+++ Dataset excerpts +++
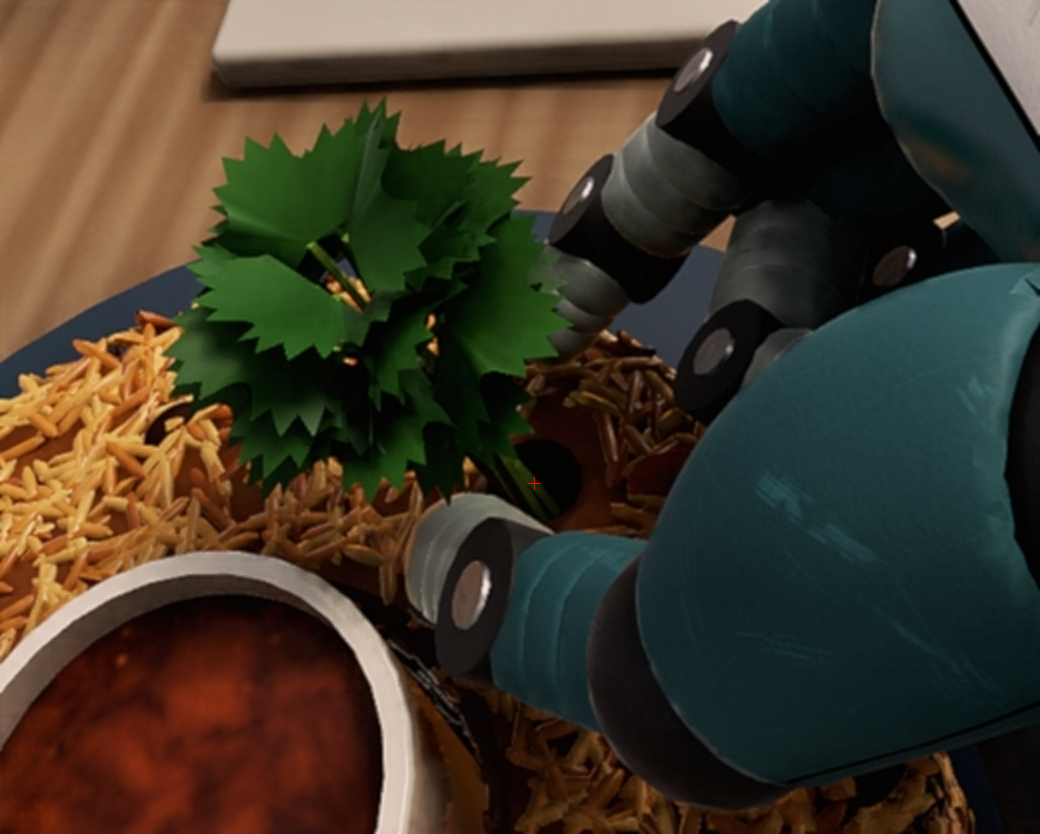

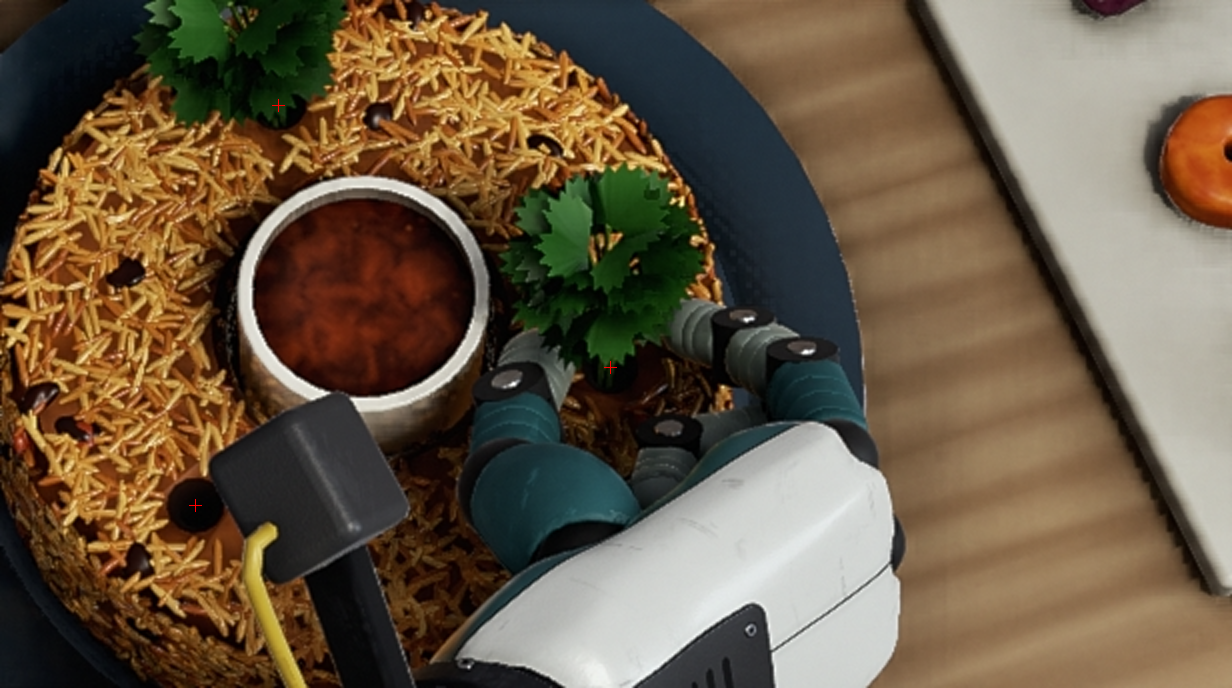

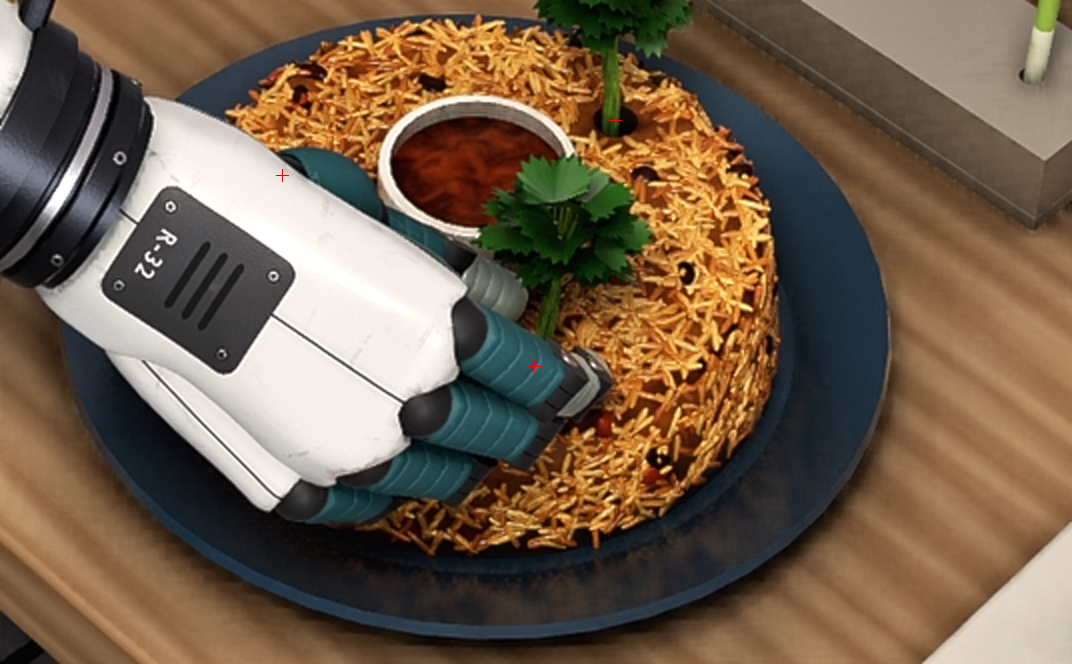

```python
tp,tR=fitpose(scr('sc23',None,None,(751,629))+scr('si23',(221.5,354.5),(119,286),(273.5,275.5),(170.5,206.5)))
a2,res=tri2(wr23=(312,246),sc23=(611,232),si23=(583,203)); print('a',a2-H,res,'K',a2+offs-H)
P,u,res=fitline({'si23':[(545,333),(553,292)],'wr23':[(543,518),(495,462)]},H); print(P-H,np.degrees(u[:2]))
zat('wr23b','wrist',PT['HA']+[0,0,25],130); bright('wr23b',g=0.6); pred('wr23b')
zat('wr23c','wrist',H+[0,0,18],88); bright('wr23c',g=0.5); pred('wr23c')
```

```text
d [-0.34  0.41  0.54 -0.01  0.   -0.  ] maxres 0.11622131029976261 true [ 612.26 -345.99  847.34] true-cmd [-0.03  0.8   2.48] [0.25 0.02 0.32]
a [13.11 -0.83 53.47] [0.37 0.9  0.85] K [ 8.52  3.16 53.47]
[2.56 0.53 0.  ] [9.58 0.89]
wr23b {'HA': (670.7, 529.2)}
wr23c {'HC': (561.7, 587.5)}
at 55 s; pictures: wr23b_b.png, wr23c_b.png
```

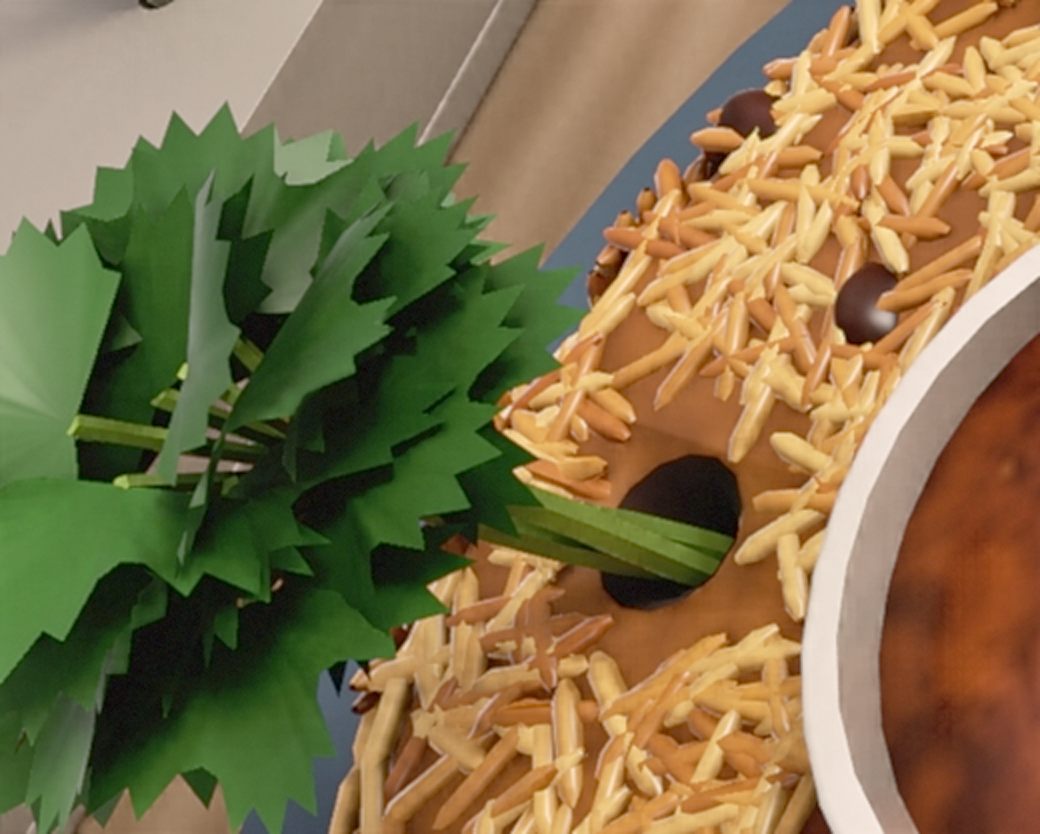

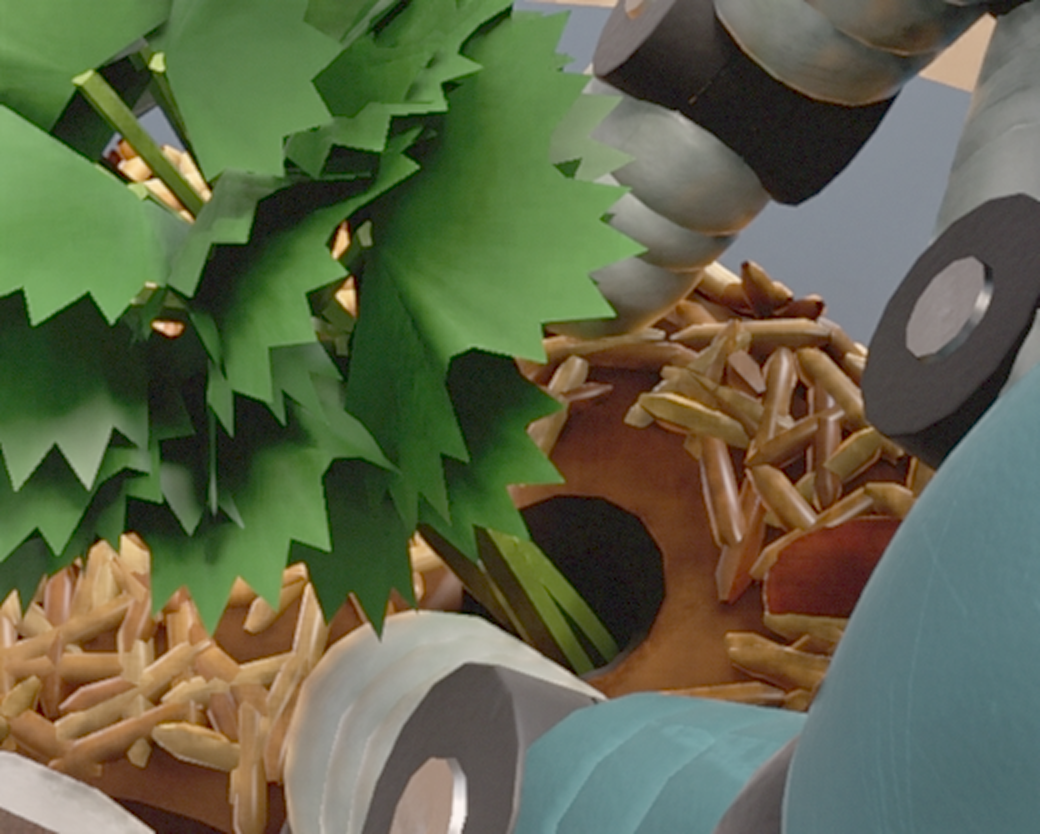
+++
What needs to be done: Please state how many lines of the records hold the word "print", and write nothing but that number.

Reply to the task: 2